Sight, Errors, and the Authority of the Aerial Perspective: Adjudicating Aerial Bombardment
Christiane Wilke, Law and Legal Studies, Carleton University
Aerial technologies of violence such as bombers and armed unmanned aerial vehicles (UAVs) have re-spatialized war: airspace has become an important dimension of armed conflict, and people who live nowhere near fighting on the ground are vulnerable to the violence of bombs unleashed from the sky. In the aftermath of many air strikes, questions arise about the number and status of victims: how many were killed, how many of them were civilians? Were the civilians deliberately targeted or incidentally killed?
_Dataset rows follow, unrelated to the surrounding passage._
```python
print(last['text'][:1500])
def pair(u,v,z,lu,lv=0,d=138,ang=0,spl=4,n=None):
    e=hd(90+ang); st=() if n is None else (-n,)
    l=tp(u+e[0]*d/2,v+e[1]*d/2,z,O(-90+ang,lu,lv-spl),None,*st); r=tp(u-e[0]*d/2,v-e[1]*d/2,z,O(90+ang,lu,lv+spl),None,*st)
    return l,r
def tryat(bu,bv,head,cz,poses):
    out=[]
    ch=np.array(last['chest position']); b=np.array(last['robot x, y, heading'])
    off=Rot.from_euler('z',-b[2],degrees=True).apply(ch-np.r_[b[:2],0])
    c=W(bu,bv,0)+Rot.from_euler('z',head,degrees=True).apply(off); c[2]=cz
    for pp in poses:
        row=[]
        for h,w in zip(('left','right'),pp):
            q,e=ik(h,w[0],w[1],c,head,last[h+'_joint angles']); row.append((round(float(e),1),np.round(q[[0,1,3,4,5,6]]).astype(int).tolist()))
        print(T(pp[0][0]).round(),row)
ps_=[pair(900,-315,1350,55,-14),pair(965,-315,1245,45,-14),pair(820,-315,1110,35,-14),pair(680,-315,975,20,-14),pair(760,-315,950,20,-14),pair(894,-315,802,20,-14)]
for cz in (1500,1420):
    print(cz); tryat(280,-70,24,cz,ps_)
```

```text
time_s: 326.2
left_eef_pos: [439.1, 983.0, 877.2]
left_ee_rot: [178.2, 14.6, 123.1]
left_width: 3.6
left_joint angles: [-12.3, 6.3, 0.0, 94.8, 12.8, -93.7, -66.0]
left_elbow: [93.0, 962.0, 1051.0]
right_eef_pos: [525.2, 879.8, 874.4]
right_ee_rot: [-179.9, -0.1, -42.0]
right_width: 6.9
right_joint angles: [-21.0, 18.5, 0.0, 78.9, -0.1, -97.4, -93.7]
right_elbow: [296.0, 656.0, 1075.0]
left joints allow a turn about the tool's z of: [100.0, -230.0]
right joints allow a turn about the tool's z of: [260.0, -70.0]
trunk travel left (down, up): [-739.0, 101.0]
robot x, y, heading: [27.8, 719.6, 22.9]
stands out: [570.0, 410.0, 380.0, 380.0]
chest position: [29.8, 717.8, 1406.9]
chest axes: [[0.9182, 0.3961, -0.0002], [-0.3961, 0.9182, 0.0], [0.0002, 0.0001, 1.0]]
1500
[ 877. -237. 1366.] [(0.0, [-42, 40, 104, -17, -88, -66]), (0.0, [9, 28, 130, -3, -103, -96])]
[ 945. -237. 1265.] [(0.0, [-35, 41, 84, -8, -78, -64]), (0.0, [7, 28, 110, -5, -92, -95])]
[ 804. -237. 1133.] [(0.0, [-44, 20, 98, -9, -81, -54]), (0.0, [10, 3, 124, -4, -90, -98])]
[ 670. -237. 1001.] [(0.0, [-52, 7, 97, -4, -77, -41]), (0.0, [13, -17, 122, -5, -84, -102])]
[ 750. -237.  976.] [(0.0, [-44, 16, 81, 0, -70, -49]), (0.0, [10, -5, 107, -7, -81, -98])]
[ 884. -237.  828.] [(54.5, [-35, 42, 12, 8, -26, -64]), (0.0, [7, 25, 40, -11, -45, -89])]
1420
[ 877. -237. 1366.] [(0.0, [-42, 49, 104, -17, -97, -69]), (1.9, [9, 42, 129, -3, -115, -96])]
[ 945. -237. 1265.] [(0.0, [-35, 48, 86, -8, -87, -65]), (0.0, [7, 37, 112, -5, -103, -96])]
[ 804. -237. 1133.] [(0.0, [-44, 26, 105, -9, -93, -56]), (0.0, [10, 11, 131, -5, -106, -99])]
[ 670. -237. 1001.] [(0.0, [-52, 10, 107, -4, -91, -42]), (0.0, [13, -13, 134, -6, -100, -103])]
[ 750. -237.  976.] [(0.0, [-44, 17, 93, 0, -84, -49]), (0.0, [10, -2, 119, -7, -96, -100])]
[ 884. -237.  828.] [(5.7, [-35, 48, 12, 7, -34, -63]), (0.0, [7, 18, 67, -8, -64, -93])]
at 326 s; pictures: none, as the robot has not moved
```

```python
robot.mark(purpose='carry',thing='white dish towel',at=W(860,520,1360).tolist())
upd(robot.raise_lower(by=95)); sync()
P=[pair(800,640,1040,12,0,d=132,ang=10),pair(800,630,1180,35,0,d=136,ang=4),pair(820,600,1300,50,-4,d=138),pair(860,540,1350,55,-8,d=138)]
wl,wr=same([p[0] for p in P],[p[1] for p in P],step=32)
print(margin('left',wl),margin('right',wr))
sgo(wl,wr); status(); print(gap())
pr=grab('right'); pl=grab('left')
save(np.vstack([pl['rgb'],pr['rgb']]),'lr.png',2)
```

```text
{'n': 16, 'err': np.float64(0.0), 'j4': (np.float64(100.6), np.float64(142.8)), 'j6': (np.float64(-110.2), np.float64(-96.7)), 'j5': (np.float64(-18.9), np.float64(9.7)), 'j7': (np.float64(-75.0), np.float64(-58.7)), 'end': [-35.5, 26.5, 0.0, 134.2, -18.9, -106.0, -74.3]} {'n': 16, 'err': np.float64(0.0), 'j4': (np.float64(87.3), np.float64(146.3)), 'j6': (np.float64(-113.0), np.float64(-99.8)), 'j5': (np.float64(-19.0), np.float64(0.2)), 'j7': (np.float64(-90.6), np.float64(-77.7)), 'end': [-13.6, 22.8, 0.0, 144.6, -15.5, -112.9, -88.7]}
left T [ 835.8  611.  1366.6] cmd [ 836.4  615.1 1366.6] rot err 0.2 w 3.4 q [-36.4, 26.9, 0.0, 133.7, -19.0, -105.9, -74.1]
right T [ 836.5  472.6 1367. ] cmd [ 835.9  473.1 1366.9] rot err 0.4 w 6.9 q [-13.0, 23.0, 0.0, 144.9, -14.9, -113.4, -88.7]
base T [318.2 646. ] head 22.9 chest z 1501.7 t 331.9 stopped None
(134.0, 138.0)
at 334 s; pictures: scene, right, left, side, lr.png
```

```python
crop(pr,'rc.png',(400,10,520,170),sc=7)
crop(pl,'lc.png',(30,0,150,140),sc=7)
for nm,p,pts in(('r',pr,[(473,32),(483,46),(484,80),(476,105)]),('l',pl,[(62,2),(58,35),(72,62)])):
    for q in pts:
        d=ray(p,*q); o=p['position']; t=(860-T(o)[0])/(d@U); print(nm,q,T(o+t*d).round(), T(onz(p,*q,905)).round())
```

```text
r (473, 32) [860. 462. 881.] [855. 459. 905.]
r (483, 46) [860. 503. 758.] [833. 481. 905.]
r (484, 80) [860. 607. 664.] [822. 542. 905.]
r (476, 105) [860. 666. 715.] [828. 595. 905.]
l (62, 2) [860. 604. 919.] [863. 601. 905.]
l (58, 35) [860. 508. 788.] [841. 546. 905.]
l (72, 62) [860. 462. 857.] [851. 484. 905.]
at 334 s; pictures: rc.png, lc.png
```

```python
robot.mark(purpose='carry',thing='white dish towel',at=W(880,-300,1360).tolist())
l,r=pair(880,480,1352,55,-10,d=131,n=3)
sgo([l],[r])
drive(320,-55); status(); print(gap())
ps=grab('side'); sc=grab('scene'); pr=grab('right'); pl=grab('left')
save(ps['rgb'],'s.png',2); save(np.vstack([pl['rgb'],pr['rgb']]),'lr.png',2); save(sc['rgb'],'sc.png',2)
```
This paper analyzes what happens when air strikes are submitted to legal judgment. It focuses on the assessment of the factual record, in particularly the claims about what and who could be seen by those authorizing and unleashing the air strike. The relevant visual evidence is usually taken from the aerial perspective. How do arguments about what can and should be seen shape up in court and in political inquiries? The paper takes issue with the literature that presumes that the aerial perspective is authoritative and all-seeing as well as with the literature that faults pilots for flying so high that they can’t properly “see”. I argue that the authoritative status of the aerial perspective is constructed and constituted in court by deferring to specific interpretations of what can and should be visible, and that the problem with the high-altitude aerial footage is not the low resolution of the video footage, but the cultural assumptions that shape the reading of such images.